PCUICLiftSubst defines renaming, lifting and susbtitution.
PCUICUnivSubst defines universe substitution (for universe
polymorphism).
PCUICReflect contains the definition of the ReflectEq type
class, coming with boolean equality eqb which reflects equality, and give
many instances of that class.
Typing in PCUIC is defined in PCUICTyping, it also comes
with the definition of reduction, conversion and cumulativity.
Some results about reduction (including the definition of parallel reduction)

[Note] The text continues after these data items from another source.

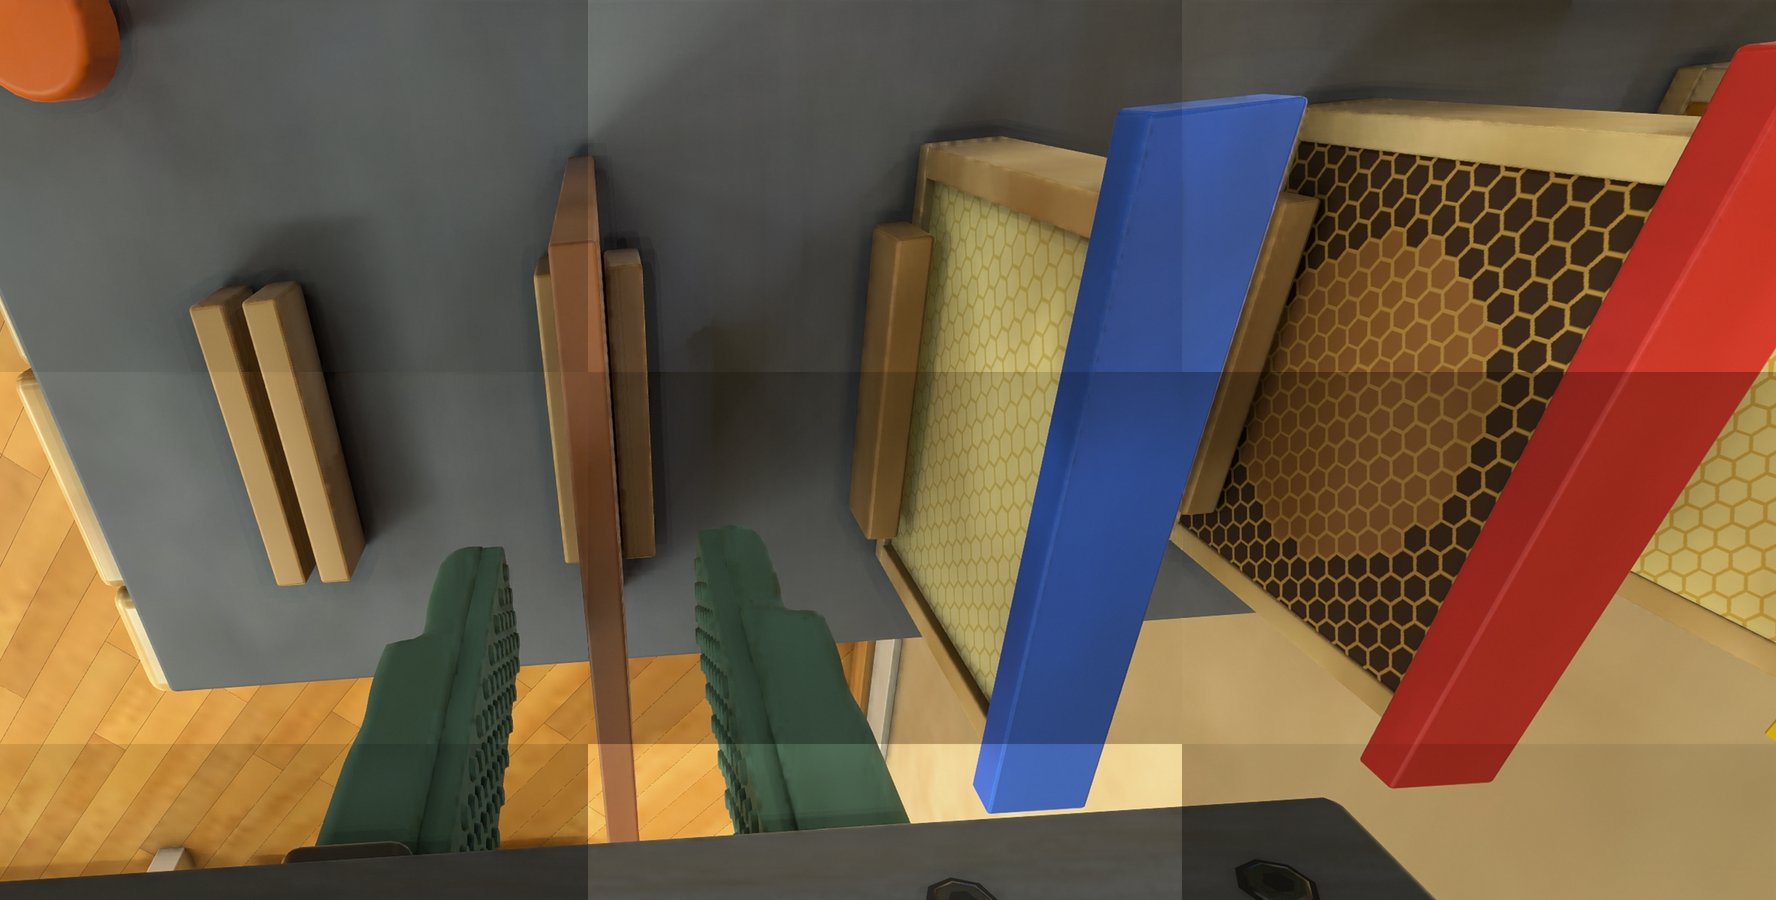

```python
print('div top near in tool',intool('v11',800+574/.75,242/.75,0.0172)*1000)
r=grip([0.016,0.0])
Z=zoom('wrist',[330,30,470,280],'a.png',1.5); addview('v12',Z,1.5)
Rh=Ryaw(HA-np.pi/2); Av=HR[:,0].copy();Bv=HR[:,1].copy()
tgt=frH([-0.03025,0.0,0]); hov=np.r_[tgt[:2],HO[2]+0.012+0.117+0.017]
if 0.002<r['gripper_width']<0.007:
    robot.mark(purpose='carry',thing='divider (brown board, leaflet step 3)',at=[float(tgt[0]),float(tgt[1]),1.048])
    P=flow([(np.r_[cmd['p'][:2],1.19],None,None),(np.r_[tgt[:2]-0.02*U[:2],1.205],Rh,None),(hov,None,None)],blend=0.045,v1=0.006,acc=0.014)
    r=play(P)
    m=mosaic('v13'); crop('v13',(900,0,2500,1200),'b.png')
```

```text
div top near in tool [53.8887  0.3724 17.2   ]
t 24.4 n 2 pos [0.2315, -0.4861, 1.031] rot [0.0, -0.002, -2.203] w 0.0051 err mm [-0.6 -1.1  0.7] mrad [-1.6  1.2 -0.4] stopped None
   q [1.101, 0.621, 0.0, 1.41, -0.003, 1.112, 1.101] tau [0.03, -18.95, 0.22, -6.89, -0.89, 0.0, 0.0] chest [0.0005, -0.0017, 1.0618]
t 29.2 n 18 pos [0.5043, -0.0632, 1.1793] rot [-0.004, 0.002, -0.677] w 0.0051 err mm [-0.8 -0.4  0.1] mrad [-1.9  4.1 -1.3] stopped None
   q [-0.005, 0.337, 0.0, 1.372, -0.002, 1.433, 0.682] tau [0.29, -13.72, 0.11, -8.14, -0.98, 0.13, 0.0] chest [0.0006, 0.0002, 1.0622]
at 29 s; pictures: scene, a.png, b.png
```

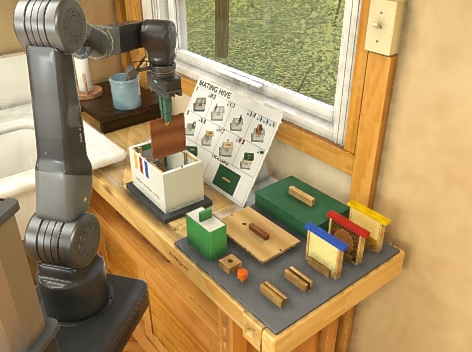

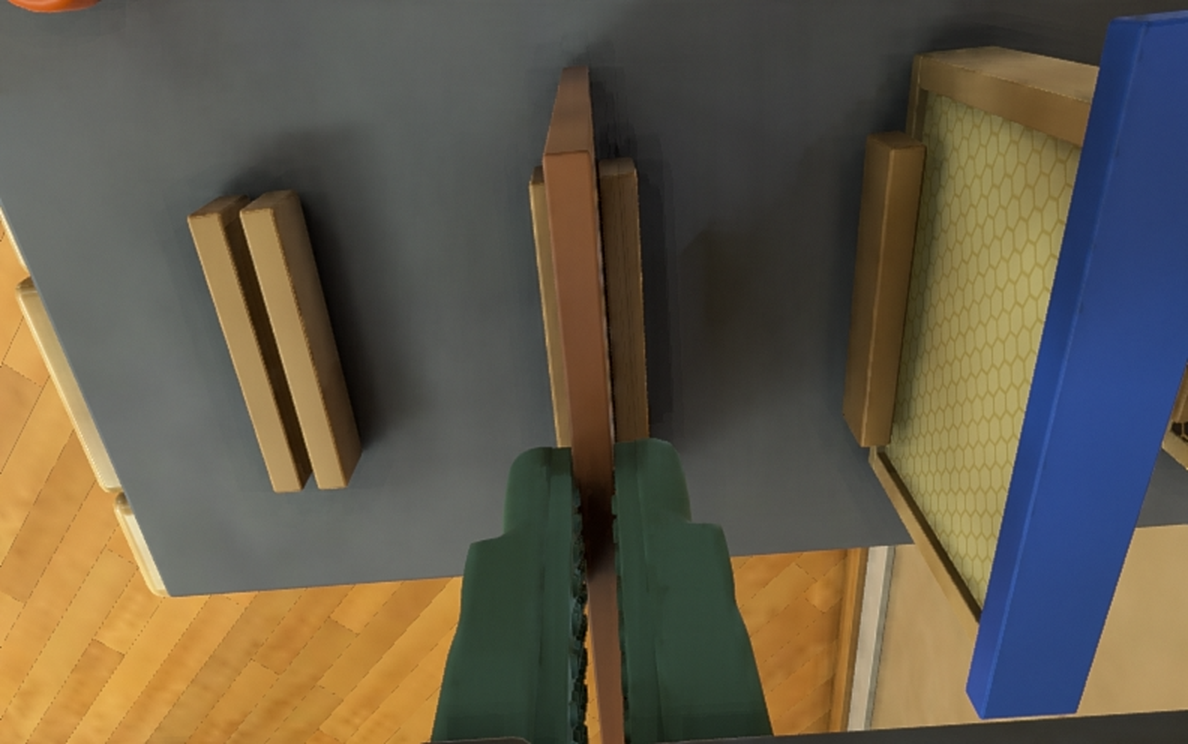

can be found in PCUICReduction.
In PCUICPosition, we define the notion of position in a
term, as well as the notion of stack, how they are related and a
well-founded order on positions (in a given term).
In PCUICNameless we define a notion of nameless terms
(without any pretty-printing annotations) and the nl function to remove
such names in a term.
Weakening on environments is done in PCUICWeakeningEnv.
The notion of closed terms is defined in PCUICClosed.
In PCUICSigmaCalculus we show type
preservation for σ-calculus instantiation.
Then PCUICWeakening contains the weakening lemma.
Some properties on cumulativity are proven in
PCUICCumulativity, it also includes some other
properties about eq_term but they can mainly be found in
PCUICEquality.
PCUICSubstitution contains the substitution lemma.
All inversion lemmata on typing are in PCUICInversion.
PCUICGeneration on the other hand is about admissibility
lemmata on typing, for instance typing of n-ary application mkApps.
PCUICParallelReduction and
PCUICParallelReductionConfluence have
self-explanatory names, they define parallel reduction and show it is confluent
as a stepping stone to prove confluence of the "usual" reduction in
PCUICConfluence.
We prove principality (if a term has two types, it can be typed with a subtype
of both) in PCUICPrincipality.
PCUICUnivSubstitution contains more universe
substitution lemmata.
PCUICValidity allows us to show that every type A
such that Γ ⊢ t : A is valid, meaning it is sorted or a well-formed
arity.
Subject reduction is addressed in PCUICSR.
PCUICWcbvEval defines the weak head call by value
evaluation strategy.
PCUICMetaTheory sums up the meta-theory? (probably outdated)
PCUICChecker contains a fueled type checker for PCUIC
whose completeness can be found in
PCUICCheckerCompleteness.
PCUICRetyping provides a type_of function to get the
type of well-typed expression, it doesn't check again that the term is
well-typed, so it can go faster.
TemplateToPCUIC, as the name implies, contains a translation from TemplateCoq syntax to PCUIC syntax. TemplateToPCUICCorrectness shows that this translation is type-preserving.
PCUICErasedTerm contains the AST for the erased terms (proofs are identified). PCUICElimination defines information about elimination of proofs.
In PCUICNormal we define the notion of (weak head) neutral and
normal terms.
PCUICSafeLemmata mostly contains lemmata that should be
moved, but also the definition of welltyped and wellformed which are
Prop variants of typing, stating that a term is well typed (or is an arity
in the case of wellformed). The file includes lemmata about it.
PCUICSN defines the normalisation axiom as well-foundedness
of the co-reduction, as well as related lemmata.